The migratory flow in search of medical attention has also been pointed out as responsible for the interiorization of the disease (BrasilMinistério da SaúdeFundação Oswaldo Cruz, 2020). In general, the smaller municipalities, due to their limited capacity to offer care to their population, pact with larger municipalities, which in large part, assume the responsibility for the care of medium and high complexity patients (Mello and Viana, 2012). This daily transit between cities can be another element associated with the interiorization of COVID-19.

Even considering the methodological care, the present study has limitations, among which the lack of population testing offer at the beginning of the pandemic and the incapacity of the surveillance systems of the smaller municipalities of the state stand out. In addition, the possible underreporting of COVID-19 cases also represents a limitation.

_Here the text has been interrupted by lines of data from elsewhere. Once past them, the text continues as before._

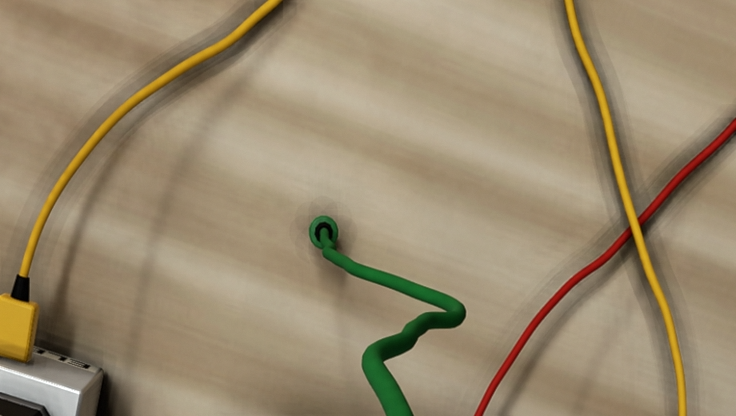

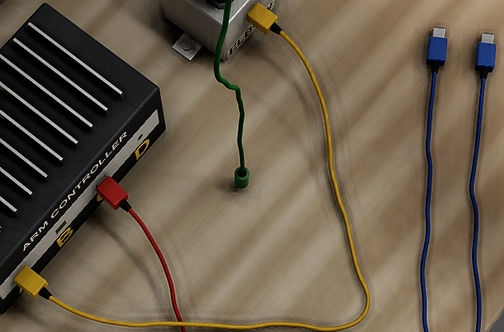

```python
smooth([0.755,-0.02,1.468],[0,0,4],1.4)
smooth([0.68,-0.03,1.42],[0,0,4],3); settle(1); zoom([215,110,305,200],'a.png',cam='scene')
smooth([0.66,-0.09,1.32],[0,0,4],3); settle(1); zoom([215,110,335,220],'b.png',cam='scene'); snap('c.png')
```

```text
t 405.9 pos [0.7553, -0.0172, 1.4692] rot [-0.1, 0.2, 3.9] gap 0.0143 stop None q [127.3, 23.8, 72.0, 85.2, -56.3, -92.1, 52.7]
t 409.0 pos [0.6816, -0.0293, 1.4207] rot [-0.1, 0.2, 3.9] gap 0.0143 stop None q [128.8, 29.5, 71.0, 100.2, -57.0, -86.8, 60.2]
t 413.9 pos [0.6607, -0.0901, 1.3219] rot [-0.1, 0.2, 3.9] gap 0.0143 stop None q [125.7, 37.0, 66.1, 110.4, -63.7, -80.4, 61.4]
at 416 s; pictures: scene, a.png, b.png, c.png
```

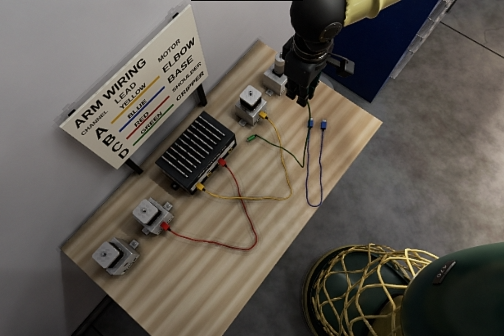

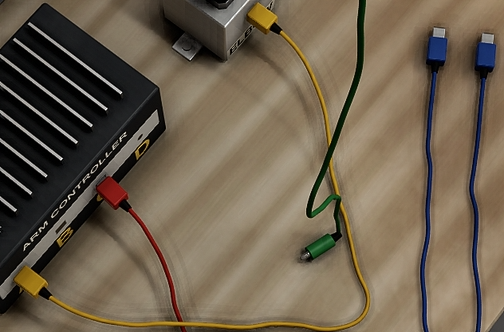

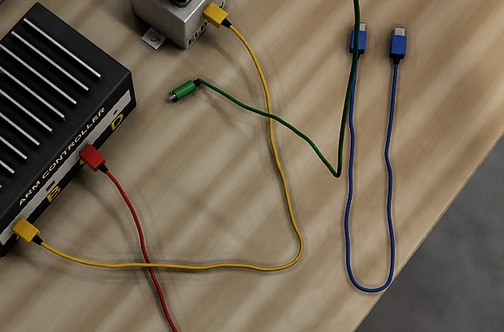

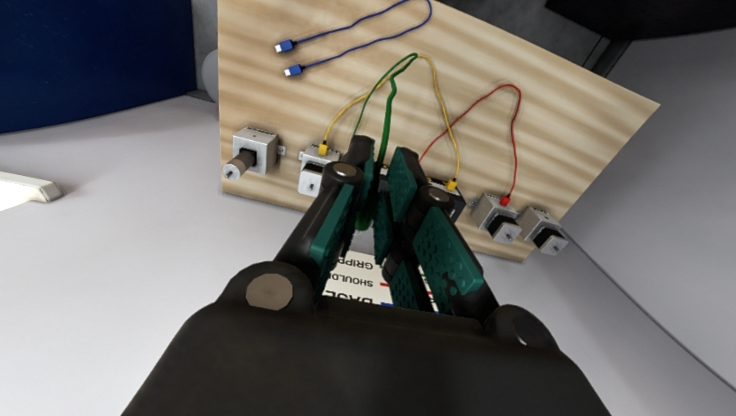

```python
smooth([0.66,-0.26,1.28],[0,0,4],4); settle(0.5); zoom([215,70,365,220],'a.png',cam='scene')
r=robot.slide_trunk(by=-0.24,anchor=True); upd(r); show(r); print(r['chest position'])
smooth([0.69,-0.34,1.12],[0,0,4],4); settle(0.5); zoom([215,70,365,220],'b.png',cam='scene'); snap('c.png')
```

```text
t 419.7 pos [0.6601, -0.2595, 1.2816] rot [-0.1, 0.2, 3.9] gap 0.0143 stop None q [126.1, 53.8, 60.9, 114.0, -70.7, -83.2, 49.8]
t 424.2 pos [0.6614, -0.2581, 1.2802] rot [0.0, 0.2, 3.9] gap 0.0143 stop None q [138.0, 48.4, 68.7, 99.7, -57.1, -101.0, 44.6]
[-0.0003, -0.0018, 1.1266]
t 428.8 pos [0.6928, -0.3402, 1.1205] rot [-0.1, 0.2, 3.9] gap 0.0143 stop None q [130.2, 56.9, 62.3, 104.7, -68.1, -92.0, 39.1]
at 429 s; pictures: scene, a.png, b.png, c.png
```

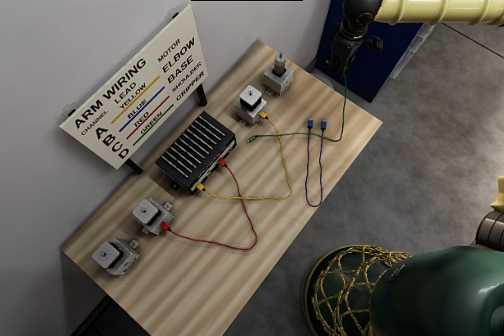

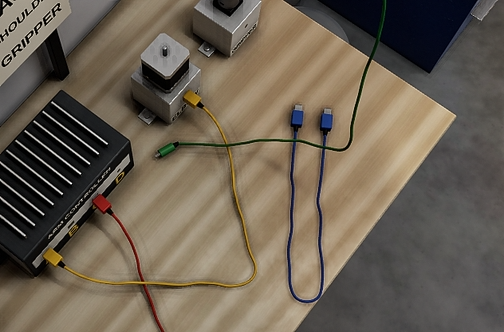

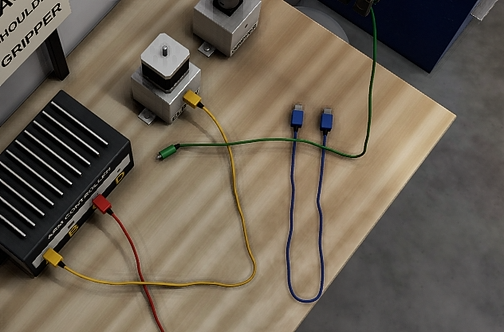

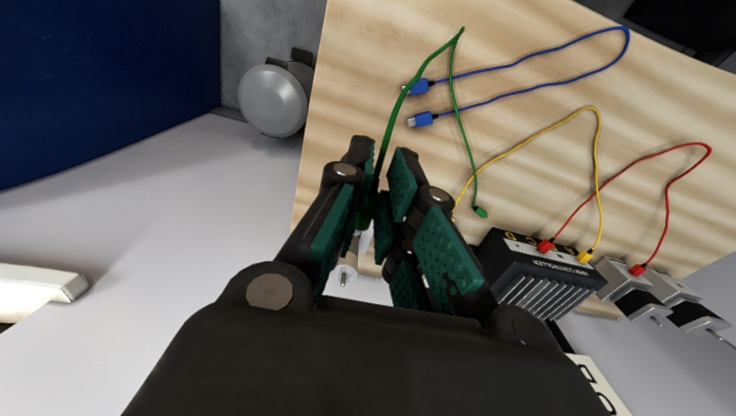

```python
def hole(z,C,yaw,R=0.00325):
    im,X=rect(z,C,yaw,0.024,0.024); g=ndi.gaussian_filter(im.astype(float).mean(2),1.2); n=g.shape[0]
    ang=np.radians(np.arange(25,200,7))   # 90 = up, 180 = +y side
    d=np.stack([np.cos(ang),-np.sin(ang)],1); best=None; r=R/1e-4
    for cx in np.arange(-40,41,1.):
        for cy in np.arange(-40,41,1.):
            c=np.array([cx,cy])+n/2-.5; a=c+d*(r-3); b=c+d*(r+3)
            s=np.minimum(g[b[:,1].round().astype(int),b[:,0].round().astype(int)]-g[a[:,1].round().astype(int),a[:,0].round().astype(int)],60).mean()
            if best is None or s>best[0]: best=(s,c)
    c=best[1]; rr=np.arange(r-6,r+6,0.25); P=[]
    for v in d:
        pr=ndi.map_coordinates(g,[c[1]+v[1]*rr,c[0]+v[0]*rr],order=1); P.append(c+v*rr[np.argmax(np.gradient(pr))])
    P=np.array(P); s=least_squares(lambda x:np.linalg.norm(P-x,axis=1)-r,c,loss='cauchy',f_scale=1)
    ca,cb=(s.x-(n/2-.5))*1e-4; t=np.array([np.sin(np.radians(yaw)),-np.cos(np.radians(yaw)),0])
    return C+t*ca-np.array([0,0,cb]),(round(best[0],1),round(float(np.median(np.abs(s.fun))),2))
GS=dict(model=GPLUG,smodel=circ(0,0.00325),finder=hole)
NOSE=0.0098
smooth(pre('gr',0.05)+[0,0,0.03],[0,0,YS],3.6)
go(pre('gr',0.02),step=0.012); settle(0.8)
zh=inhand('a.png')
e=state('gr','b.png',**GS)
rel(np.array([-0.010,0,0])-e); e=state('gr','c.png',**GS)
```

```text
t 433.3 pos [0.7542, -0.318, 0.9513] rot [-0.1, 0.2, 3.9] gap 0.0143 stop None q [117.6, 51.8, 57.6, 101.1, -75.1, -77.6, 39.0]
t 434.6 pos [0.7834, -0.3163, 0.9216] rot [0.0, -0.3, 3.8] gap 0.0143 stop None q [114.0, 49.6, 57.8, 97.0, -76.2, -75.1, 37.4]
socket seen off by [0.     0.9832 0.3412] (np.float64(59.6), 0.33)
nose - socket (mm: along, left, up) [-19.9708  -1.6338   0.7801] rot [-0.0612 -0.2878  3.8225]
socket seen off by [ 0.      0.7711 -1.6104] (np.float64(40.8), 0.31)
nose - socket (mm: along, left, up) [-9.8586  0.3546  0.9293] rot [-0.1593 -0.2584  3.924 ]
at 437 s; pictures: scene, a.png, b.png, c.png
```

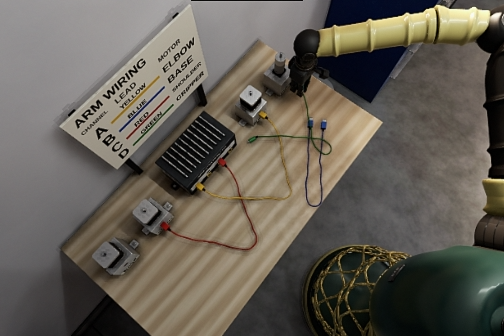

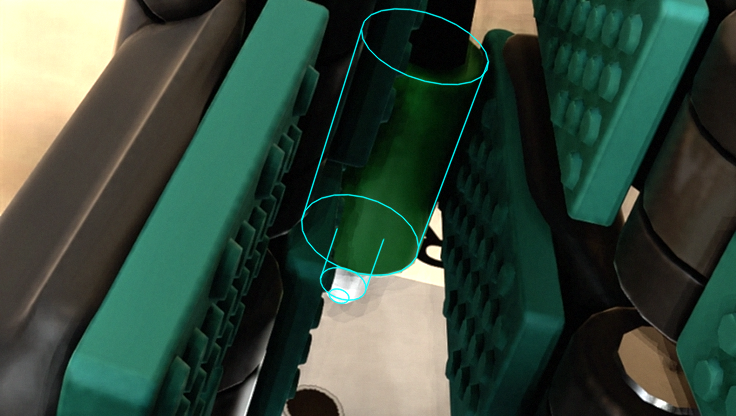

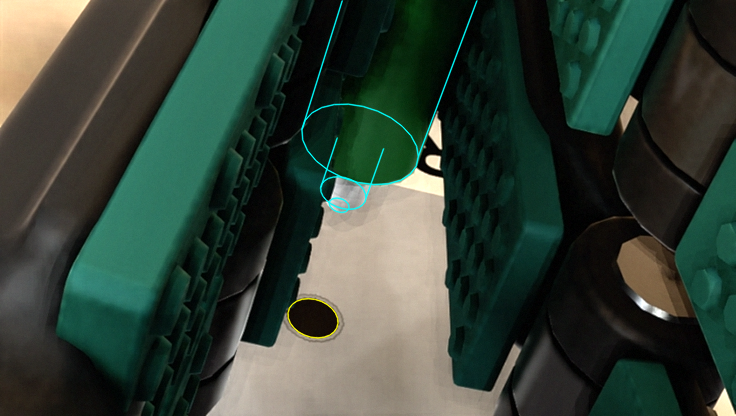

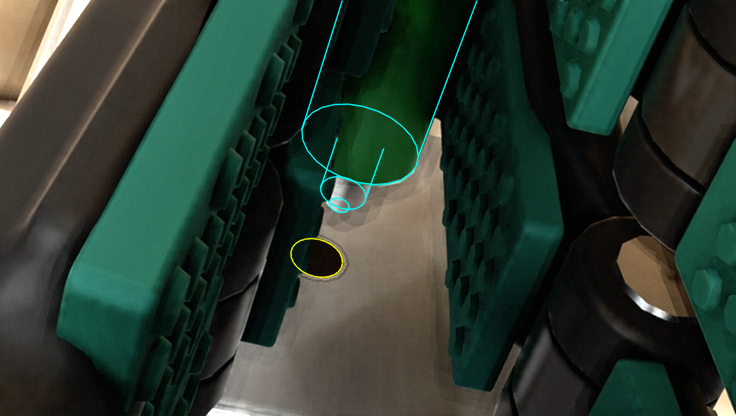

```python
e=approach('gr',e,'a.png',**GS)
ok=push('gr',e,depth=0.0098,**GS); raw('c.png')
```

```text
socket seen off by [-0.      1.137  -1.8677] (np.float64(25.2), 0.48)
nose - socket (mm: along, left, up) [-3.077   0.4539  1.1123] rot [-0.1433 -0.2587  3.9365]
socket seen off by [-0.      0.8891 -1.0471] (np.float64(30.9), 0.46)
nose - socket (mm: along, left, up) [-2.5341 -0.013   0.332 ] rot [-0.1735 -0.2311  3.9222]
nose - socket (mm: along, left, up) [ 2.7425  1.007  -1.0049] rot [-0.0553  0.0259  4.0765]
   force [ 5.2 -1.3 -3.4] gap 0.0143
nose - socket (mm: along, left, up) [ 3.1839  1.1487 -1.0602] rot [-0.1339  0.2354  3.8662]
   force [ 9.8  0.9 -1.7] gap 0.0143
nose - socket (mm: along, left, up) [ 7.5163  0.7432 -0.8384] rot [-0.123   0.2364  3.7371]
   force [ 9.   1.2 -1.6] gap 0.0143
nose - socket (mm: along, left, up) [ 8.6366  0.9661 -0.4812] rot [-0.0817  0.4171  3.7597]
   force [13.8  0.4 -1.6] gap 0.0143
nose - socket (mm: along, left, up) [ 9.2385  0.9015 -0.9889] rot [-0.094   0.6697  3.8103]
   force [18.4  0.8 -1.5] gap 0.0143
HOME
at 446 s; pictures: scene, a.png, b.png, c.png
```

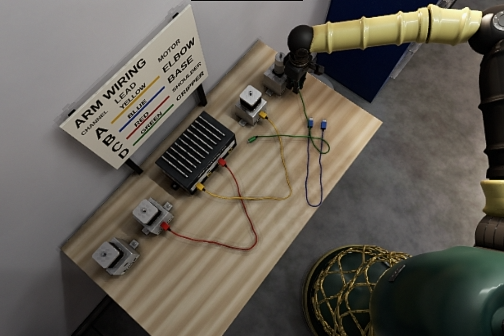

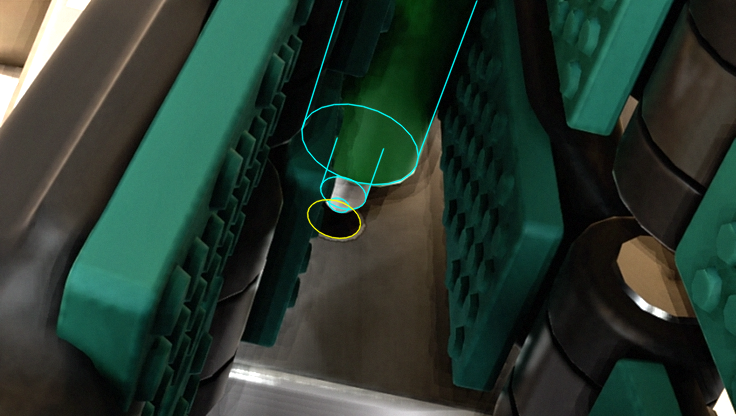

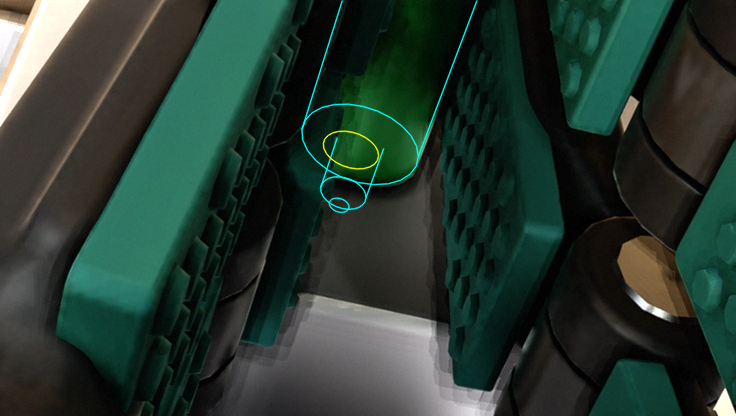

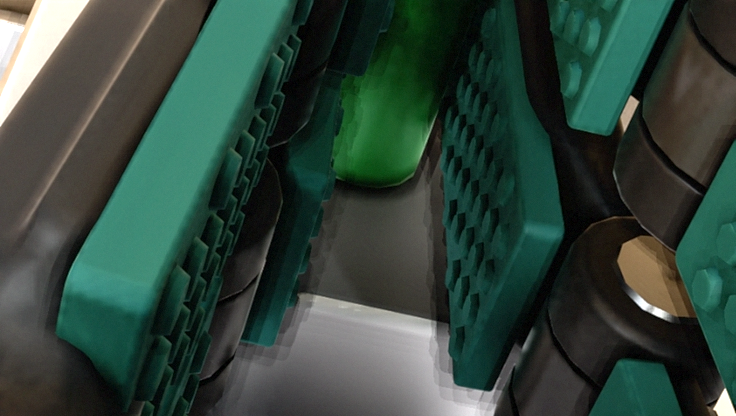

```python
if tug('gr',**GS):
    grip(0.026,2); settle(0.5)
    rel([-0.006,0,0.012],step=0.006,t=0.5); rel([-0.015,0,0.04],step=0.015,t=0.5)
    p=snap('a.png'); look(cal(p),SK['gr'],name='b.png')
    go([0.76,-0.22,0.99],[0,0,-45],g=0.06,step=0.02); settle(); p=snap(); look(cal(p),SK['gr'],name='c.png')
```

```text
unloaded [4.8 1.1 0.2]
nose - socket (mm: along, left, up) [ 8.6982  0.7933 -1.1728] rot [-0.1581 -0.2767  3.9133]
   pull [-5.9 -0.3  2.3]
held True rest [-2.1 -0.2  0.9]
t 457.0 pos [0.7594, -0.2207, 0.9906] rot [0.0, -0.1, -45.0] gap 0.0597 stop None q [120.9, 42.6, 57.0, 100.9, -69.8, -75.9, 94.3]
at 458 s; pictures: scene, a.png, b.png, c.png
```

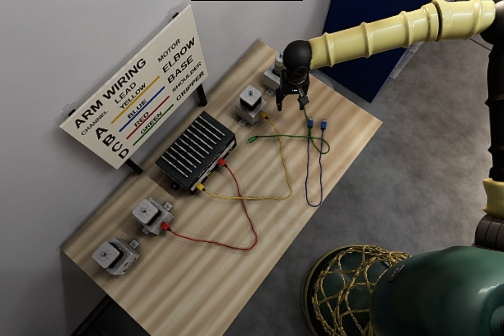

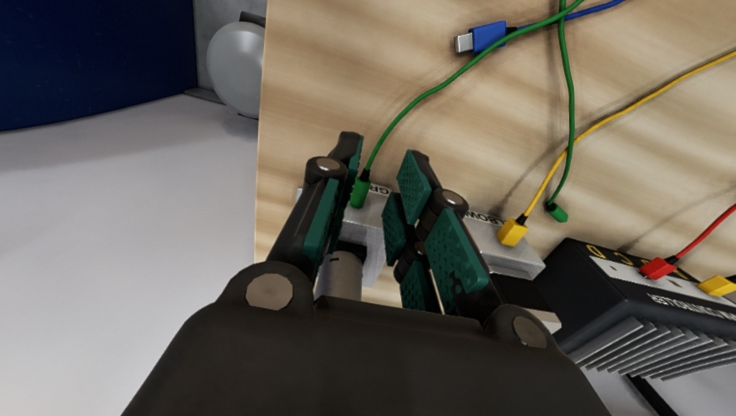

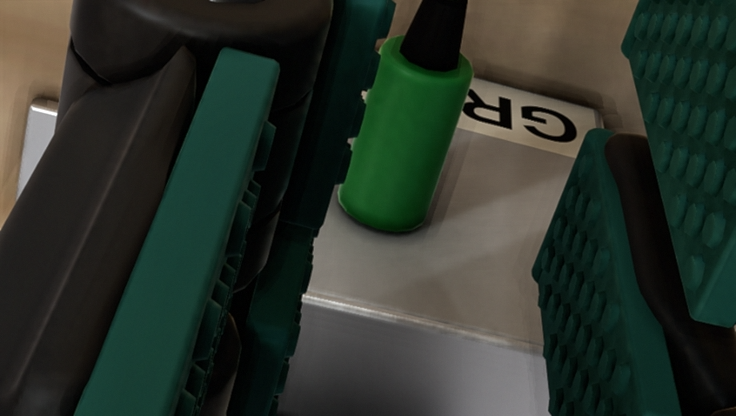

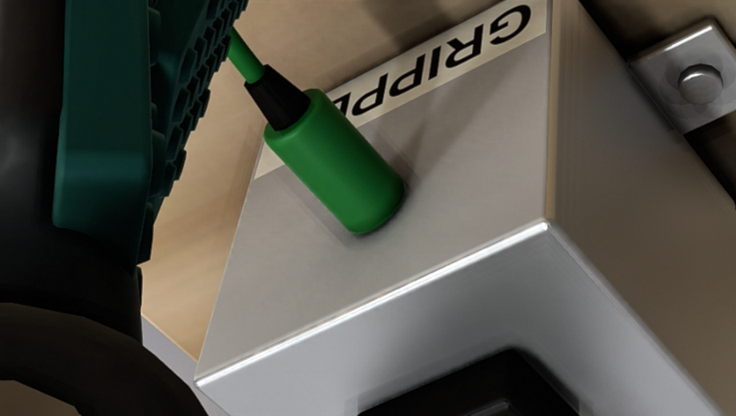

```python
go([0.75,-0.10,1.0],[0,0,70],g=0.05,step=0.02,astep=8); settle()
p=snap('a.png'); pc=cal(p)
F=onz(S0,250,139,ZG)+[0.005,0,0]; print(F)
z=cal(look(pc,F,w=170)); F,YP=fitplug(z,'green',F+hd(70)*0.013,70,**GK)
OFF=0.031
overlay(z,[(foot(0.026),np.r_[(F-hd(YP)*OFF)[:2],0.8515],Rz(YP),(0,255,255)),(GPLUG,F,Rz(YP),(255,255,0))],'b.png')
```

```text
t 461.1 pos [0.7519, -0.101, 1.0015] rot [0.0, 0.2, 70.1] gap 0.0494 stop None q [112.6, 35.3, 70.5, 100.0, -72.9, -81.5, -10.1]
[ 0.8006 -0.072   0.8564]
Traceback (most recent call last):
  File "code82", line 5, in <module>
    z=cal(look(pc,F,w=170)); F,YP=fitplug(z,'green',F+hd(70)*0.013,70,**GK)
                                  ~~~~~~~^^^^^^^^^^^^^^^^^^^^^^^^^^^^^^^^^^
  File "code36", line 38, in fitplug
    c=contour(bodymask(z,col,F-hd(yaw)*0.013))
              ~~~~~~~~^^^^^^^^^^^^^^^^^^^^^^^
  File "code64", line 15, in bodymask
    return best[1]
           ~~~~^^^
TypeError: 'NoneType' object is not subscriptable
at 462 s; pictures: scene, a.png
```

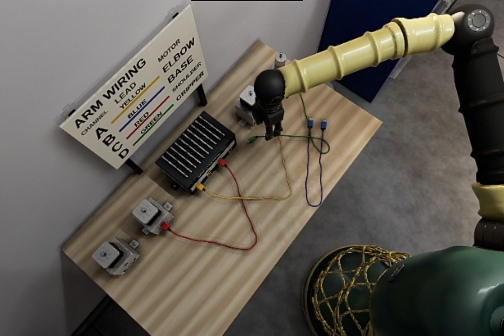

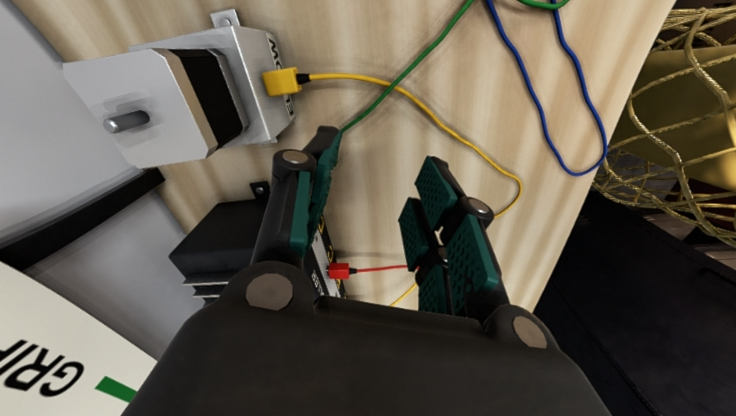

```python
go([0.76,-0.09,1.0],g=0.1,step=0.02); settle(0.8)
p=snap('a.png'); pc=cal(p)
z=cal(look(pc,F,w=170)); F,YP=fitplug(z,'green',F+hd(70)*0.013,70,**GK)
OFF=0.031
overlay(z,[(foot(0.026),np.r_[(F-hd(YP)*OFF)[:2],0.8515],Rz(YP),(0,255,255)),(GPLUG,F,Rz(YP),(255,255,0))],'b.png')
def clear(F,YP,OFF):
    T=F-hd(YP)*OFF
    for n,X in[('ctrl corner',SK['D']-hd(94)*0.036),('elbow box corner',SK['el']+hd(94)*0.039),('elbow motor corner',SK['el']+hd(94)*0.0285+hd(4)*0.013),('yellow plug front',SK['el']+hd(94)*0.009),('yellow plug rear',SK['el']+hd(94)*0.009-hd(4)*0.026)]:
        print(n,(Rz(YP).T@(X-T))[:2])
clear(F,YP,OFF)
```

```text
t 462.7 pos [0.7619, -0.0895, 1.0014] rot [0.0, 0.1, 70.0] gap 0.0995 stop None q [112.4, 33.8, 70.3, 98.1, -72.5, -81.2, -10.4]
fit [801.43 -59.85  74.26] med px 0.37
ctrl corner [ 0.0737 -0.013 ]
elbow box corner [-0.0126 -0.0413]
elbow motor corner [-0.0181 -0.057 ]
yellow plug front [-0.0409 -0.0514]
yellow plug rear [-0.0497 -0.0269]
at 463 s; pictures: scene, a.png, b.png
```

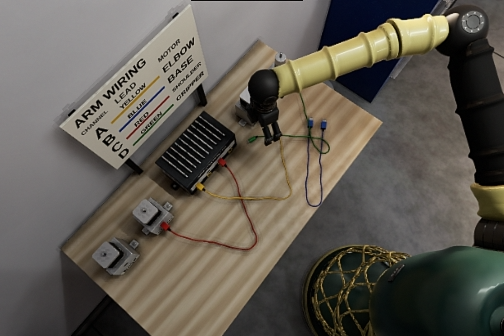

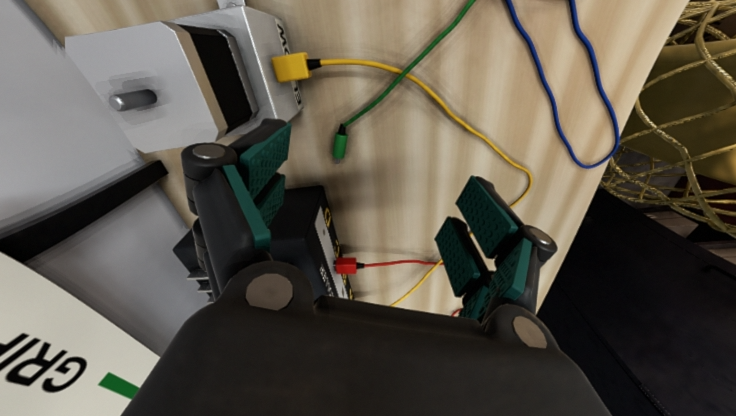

For this reason, measures, such as the partial interruption of air and road traffic, the limitation of urban mobility within or between cities and sanitary barriers can reduce the intensity as the COVID-19 spreads. Thus, for smaller municipalities that have not yet been reached by COVID-19, the government must adopt preventive measures.

Funding

None.

Ethics

Approval and Consent to Participate As this study used only secondary data in the public domain, it is not possible to identify the subjects. For this reason, Research Ethics Committee approval was waived.

Availability of data and materials

All data and materials used in this work were publicly available.

Author's contributors

Drs Souza CDF, Carmo RF, Machado MF and Silva Junior AG and designed the study. Dr. Souza CDF independently collected and analyzed the data. Drs Machado MF, Carmo RF contributed to the interpretation of the data. Drs Souza CDF, Silva Jr AG, and Machado MF drafted the manuscript. Drs Souza CDF and Carmo RF revised it critically for important intellectual content. All authors agreed to be accountable for all aspects of the work and approved the final version of the paper.

Declaration of competing interest

We declare that we have no conflicts of interest.